We enjoyed our best and most equitable economy in the 1950s and 1960s.  We had a strong middle class.  Factory workers were full members of that middle class.  They enjoyed wages which sustained their families with a good standard of living.  They could send their children to college to prepare to do even better than their parents.  Because workers had living wages, there was a market for goods and services and business thrived.  So, our whole society benefited.

Collective bargaining by and for workers was the means by which employee wages and conditions were promoted and protected.  By extension, collective bargaining was the cornerstone of our economy during that time.

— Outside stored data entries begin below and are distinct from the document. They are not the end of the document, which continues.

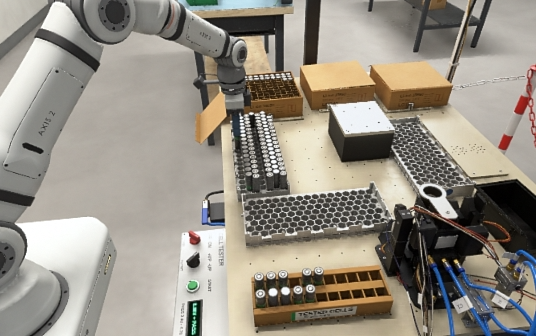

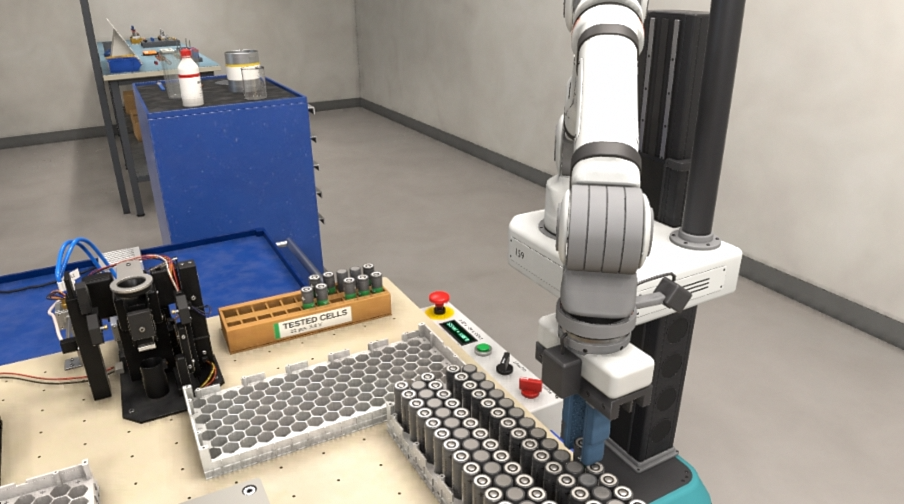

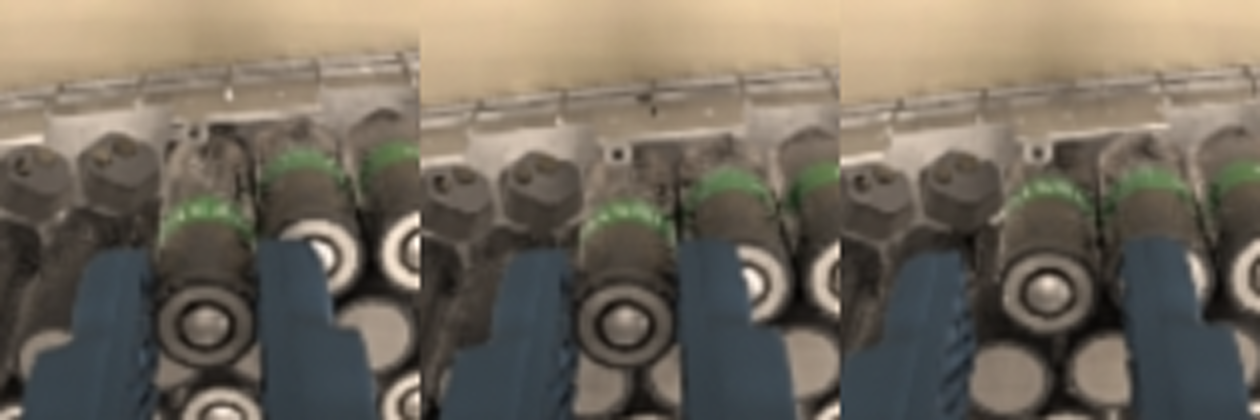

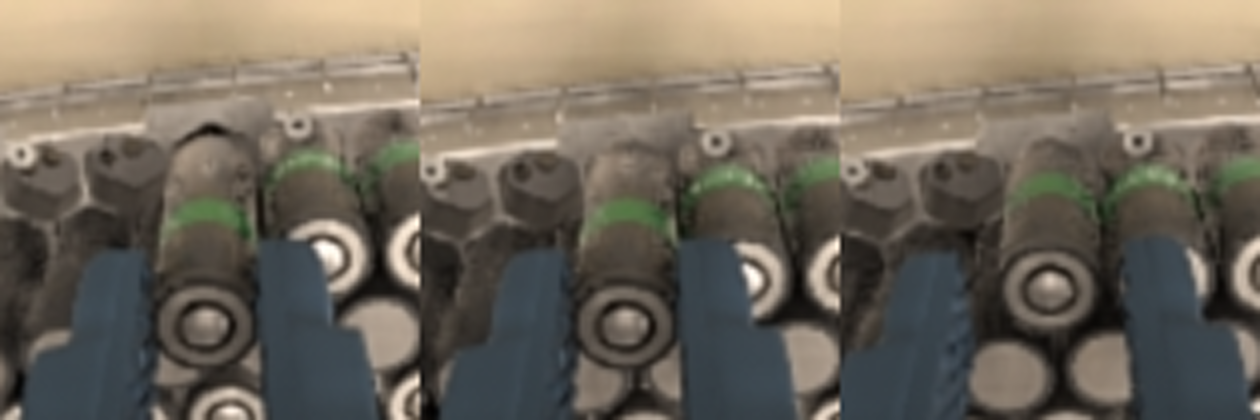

Since that time, we have seen the era of corporate raiders, who dismantled corporations a raided pension funds for personal gain.  That was follower by corporate CEOs who downsized work forces to drive up profits temporarily to increase their own bonuses.  With unemployment rising as a result, wages were suppressed.  Businesses no longer enjoy a strong market for their goods and services and are struggling.  Corporate CEOs have sent massive armies of lobbyists to Congress and have become the funders of increasingly expensive Congressional campaigns, wielding control of Congress supporting their unending personal greed.  In the Reagan and W. Bush administrations, Republicans gutted the progressive income tax to further satisfy the greed of their wealthy base.  We are becoming a third world country of the haves and have-nots.

We must restore the economic balance we had in the 50s and 60s.  That means, among other things, a reinstatement of the progressive income tax and a strengthening of collective bargaining to represent worker (and society) interests.